If N2–P3 differences are taken as a good indicator of novelty processing, one could further conclude that novelty processing is not the reason for better memory for isolates in a von Restorff paradigm. More speculatively, the role of novelty in learning may be smaller than has been suggested by some (Hasselmo et al. 1996; Meeter et al. 2004; Lisman and Grace 2005). Novelty may mostly be good at attracting attention to itself, and thus away from other material. This may sometimes aid performance, as when a novel feature can be used as a cue to free recall an item. It can also hurt performance, as in our 'Experiment 1', where novel sounds attracted attention away from the words. Nonetheless, we did find a von Restorff effect in cued recall, which cannot be attributed to use as a cue of novel features. This effect, smaller than in other studies (Otten and Donchin 2000; Wiswede et al. 2006), may be a true effect of novelty on encoding, perhaps through increased rehearsal for novels as has been found in other studies (Dunlosky et al. 2000).
The von Restorff effect is a robust advantage for isolates within a list. These isolates can generate novelty-associated fronto-central N2 and P3a, and the centro-parietal P3b components. However, this N2–P3 complex is not enhanced for correctly remembered isolates as compared to forgotten ones. This finding, and others, suggest that novelty processing is not the cause of the von Restorff effect, and may not be as advantageous for memory encoding as sometimes thought.
We thank Anke Sambeth for providing us with the sound clips.
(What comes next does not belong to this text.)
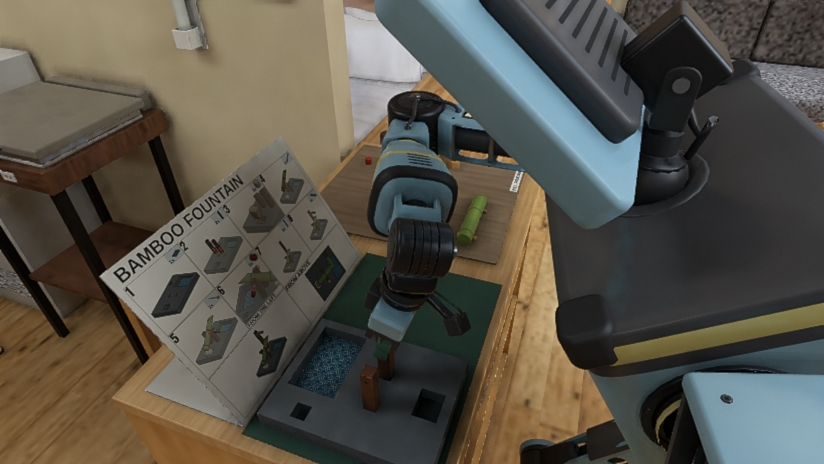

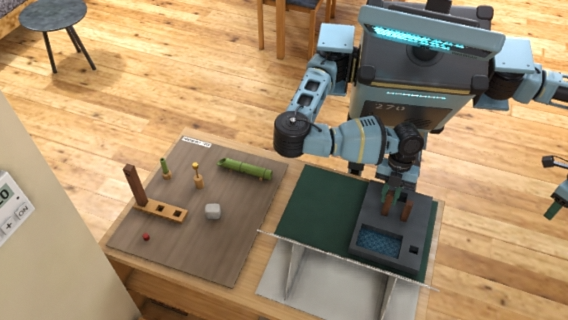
Authors' contributions: M. M. designed the experiment and programmed the task. M. R. G. collected and analyzed the data. M. M. and M. R. G. wrote the manuscript.
Conflict of Interest
Further exploration showed a main effect of accuracy over Fz (F1,15 = 6.70, P = 0.02). However, given that this analysis was not planned, this finding cannot be taken at face value – correcting for multiple comparison would not yield a significant result.
The exception would be when a cue was presented in the same color/font during cued recall or recognition as during study. In this case, the color/font can be used as cue, and help performance. Indeed, Fabiani and Donchin (1995) found a von Restorff effect in recognition if words were presented during recognition in the same font as during study.